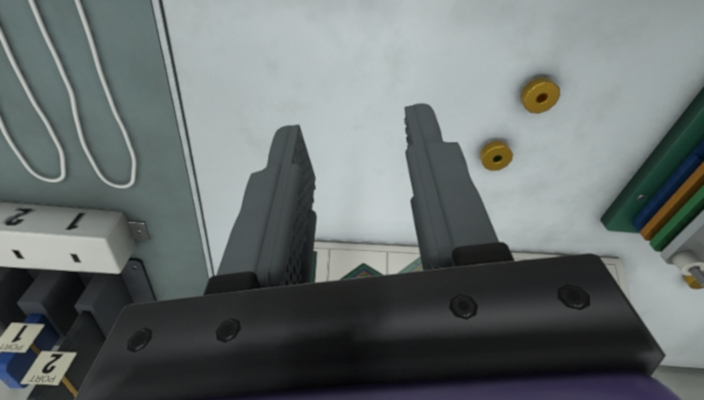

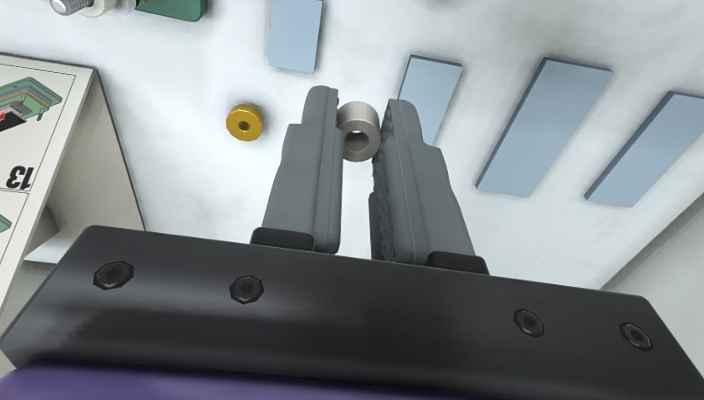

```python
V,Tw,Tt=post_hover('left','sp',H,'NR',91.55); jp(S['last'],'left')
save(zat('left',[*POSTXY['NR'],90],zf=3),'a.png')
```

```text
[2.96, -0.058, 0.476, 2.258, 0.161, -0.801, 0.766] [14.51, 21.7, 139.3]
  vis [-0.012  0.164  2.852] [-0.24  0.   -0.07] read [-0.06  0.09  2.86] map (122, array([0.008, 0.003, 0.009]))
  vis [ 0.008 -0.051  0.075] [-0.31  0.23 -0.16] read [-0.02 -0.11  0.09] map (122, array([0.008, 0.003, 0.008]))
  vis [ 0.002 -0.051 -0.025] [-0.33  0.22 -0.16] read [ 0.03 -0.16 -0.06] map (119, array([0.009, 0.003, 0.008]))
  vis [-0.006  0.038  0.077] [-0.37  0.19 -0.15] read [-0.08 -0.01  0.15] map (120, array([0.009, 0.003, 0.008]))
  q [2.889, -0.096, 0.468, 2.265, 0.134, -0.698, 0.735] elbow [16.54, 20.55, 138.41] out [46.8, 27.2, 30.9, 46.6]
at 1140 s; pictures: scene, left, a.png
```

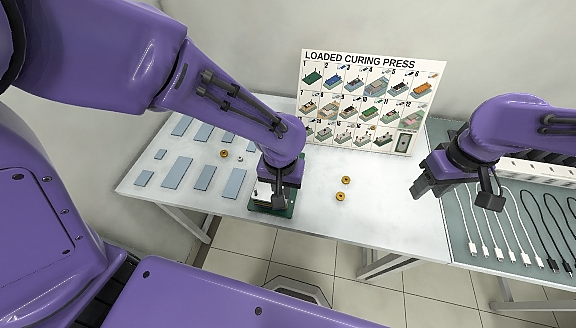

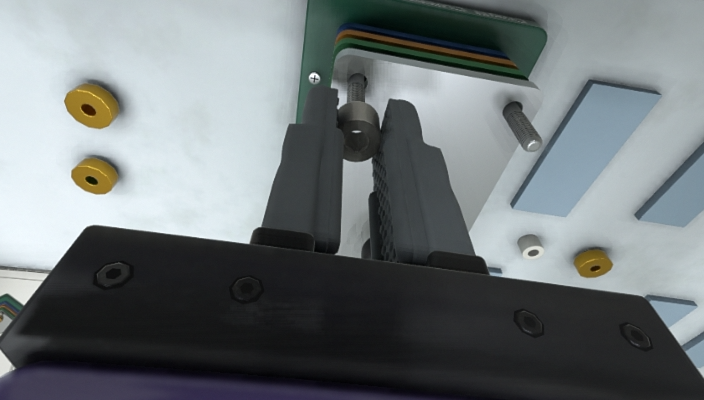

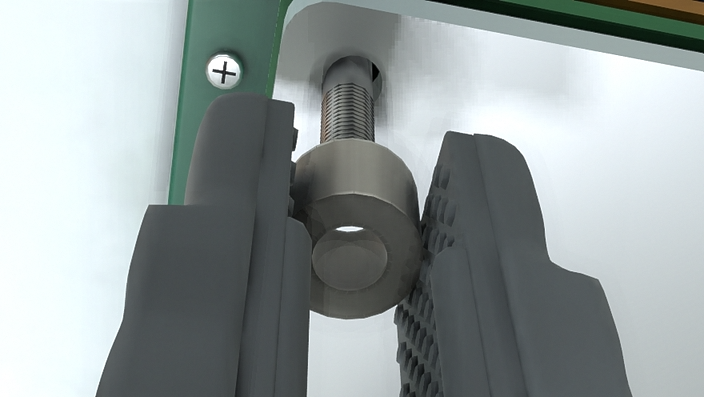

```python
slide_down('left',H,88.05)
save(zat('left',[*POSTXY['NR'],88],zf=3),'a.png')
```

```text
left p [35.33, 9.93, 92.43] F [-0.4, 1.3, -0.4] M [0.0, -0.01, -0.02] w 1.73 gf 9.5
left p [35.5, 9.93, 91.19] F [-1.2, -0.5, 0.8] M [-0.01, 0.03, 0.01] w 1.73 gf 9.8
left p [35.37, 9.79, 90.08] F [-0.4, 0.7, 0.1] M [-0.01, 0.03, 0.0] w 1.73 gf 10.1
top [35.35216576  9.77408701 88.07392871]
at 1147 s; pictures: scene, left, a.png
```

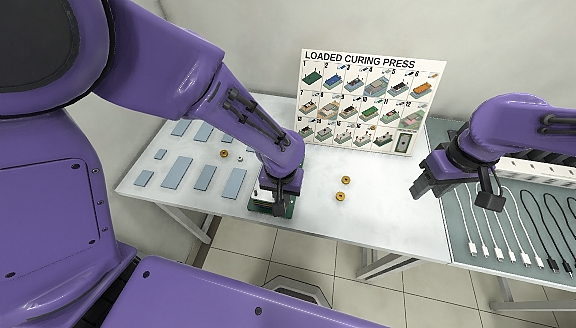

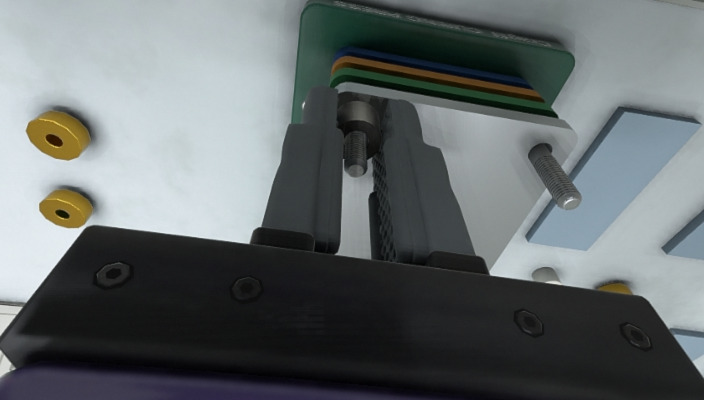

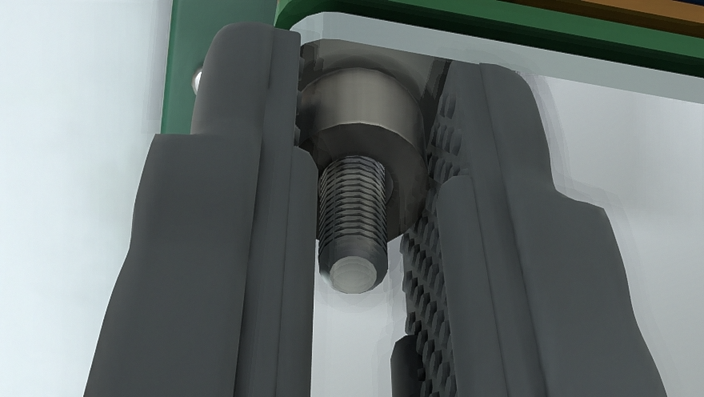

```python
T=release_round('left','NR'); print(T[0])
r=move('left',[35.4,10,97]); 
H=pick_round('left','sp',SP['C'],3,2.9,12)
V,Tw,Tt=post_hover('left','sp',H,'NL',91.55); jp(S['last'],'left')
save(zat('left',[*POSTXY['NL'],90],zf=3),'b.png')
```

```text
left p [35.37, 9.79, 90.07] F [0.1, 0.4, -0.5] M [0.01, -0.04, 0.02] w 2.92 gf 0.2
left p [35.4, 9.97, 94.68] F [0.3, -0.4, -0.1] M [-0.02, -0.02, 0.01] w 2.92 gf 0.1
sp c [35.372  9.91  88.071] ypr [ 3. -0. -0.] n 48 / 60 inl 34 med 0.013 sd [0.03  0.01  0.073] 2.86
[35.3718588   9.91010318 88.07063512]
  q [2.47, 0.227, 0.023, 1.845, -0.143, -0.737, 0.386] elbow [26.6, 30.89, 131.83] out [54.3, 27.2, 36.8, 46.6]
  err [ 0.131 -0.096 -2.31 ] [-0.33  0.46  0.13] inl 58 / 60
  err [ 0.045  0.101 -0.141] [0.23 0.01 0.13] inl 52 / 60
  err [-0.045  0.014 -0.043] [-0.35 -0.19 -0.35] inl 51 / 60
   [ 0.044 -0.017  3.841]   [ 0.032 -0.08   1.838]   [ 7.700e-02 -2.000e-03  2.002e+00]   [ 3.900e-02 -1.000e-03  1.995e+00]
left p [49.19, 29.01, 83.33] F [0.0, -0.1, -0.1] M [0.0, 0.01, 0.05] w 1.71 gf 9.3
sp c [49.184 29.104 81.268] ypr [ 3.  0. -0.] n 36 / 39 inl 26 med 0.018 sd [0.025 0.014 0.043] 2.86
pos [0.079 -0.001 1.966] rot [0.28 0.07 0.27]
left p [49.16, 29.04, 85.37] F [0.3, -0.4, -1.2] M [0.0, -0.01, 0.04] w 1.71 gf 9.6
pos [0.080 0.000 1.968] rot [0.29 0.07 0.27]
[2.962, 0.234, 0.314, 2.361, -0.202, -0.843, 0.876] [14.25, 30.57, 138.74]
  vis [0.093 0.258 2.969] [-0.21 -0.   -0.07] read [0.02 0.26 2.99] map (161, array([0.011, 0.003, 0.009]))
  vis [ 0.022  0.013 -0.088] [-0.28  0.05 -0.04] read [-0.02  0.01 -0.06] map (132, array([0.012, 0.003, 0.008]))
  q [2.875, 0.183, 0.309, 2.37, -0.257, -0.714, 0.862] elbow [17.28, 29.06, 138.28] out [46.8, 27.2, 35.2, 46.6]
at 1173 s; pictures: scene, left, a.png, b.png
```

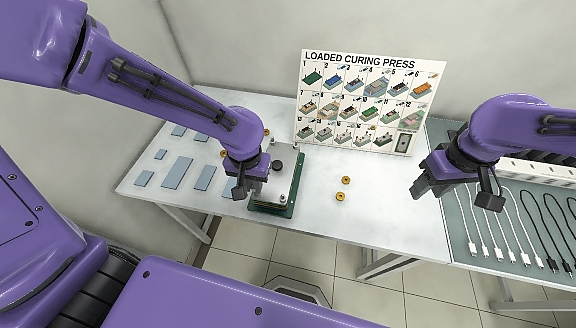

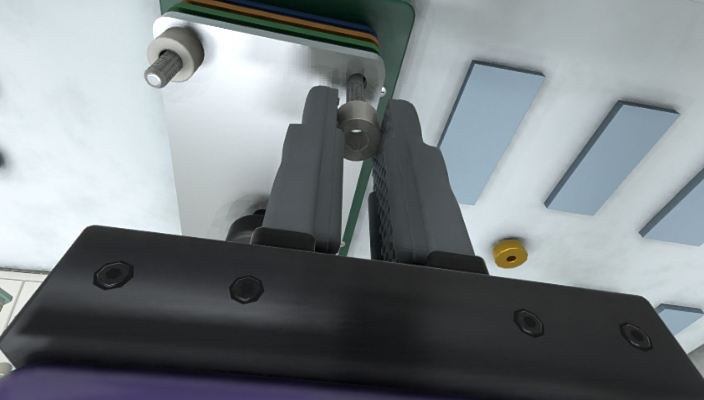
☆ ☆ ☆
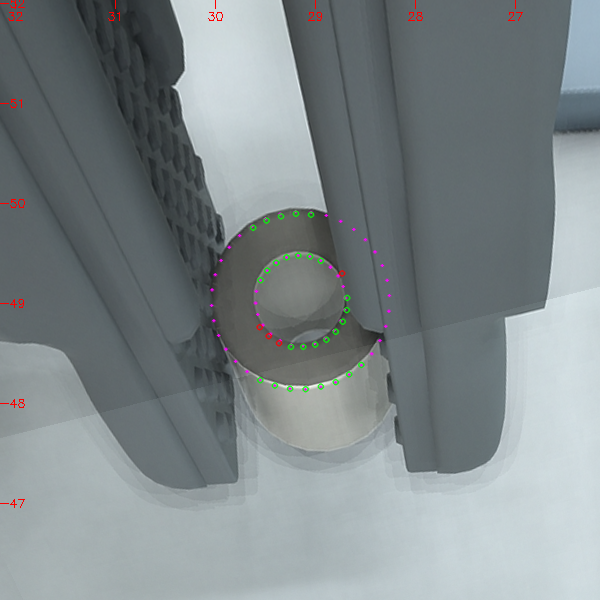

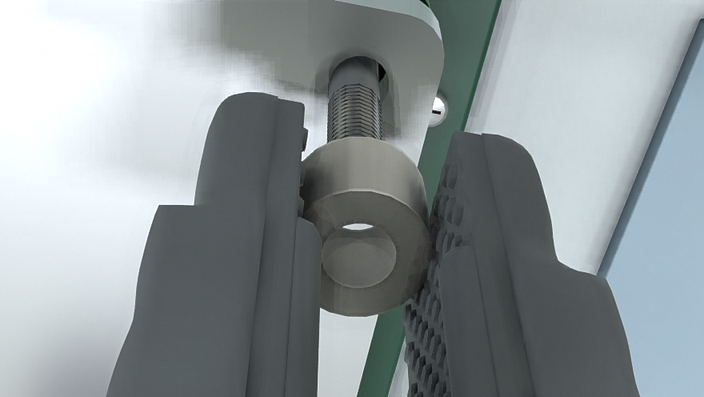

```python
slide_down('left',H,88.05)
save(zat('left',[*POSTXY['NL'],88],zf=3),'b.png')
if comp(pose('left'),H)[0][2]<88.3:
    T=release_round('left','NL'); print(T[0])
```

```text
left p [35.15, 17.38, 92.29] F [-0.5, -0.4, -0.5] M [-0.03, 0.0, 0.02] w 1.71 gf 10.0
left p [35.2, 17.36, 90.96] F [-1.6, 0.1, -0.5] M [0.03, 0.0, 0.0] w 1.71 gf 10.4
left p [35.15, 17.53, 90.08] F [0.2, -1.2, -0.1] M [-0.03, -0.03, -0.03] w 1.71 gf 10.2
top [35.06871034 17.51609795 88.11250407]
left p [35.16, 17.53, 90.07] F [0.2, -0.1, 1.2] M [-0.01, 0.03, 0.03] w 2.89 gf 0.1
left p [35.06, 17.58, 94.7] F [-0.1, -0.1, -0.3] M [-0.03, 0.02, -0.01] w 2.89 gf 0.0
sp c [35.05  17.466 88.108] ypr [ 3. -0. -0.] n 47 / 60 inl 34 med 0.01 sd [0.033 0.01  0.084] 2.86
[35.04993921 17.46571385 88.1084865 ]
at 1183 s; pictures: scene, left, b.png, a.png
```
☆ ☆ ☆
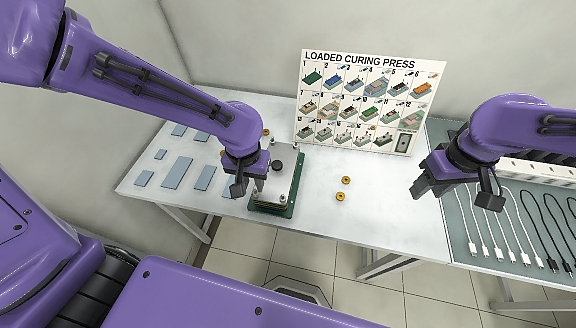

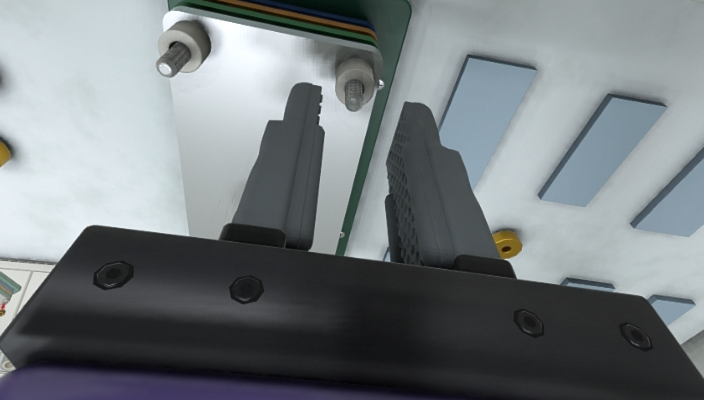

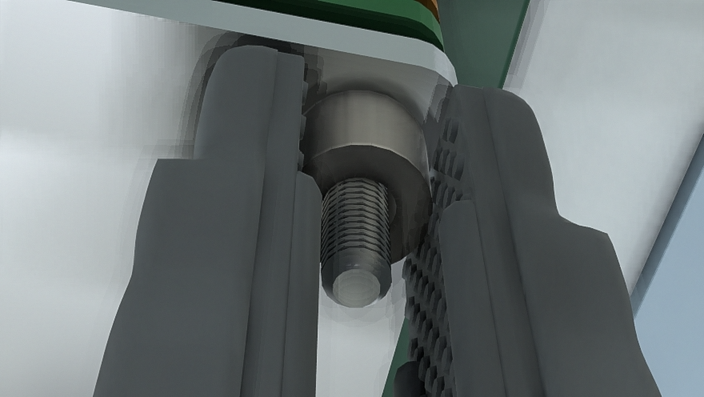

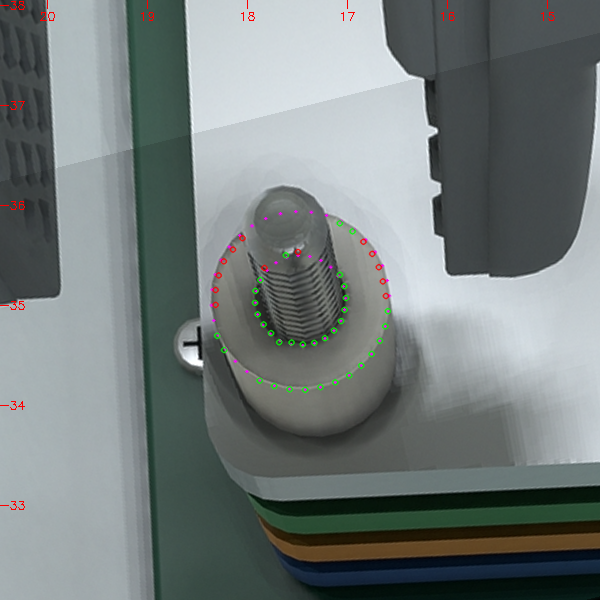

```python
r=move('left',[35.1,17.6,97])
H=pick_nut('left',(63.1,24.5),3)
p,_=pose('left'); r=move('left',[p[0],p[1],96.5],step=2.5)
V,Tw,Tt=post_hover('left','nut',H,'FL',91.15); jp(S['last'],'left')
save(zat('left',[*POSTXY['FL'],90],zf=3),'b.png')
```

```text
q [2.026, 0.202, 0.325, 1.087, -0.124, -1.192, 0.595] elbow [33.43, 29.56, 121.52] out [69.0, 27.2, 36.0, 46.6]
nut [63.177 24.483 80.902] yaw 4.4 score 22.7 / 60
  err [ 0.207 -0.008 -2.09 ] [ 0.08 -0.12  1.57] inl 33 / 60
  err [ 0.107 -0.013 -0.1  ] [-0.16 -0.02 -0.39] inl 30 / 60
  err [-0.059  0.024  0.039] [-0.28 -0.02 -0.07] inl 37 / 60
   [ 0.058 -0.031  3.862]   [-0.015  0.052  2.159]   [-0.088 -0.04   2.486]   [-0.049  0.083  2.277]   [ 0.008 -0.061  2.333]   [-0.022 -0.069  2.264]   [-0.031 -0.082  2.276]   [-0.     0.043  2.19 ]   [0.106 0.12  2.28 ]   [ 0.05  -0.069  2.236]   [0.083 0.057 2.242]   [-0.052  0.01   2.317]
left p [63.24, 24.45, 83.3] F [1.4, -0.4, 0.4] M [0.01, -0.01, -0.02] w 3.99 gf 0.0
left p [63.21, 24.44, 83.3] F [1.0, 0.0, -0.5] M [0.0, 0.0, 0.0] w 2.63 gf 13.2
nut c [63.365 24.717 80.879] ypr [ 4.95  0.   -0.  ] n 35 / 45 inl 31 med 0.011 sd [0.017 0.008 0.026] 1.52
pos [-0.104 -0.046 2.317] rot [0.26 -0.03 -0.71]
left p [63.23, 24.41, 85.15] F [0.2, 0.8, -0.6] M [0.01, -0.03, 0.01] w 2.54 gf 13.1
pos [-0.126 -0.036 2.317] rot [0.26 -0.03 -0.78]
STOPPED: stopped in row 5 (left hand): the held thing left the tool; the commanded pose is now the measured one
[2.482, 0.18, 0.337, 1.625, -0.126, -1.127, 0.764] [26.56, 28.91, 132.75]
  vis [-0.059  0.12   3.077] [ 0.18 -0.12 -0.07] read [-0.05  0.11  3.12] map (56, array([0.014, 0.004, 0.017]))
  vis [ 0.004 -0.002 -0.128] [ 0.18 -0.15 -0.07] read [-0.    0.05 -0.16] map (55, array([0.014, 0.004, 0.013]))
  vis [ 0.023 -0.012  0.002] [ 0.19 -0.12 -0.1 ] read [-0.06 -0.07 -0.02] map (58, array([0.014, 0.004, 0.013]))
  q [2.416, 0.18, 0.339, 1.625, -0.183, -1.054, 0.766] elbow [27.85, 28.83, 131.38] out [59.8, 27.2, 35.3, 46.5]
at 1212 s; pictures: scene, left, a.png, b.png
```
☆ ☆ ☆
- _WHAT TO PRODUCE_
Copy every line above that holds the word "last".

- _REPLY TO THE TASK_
V,Tw,Tt=post_hover('left','sp',H,'NR',91.55); jp(S['last'],'left')
V,Tw,Tt=post_hover('left','sp',H,'NL',91.55); jp(S['last'],'left')
V,Tw,Tt=post_hover('left','nut',H,'FL',91.15); jp(S['last'],'left')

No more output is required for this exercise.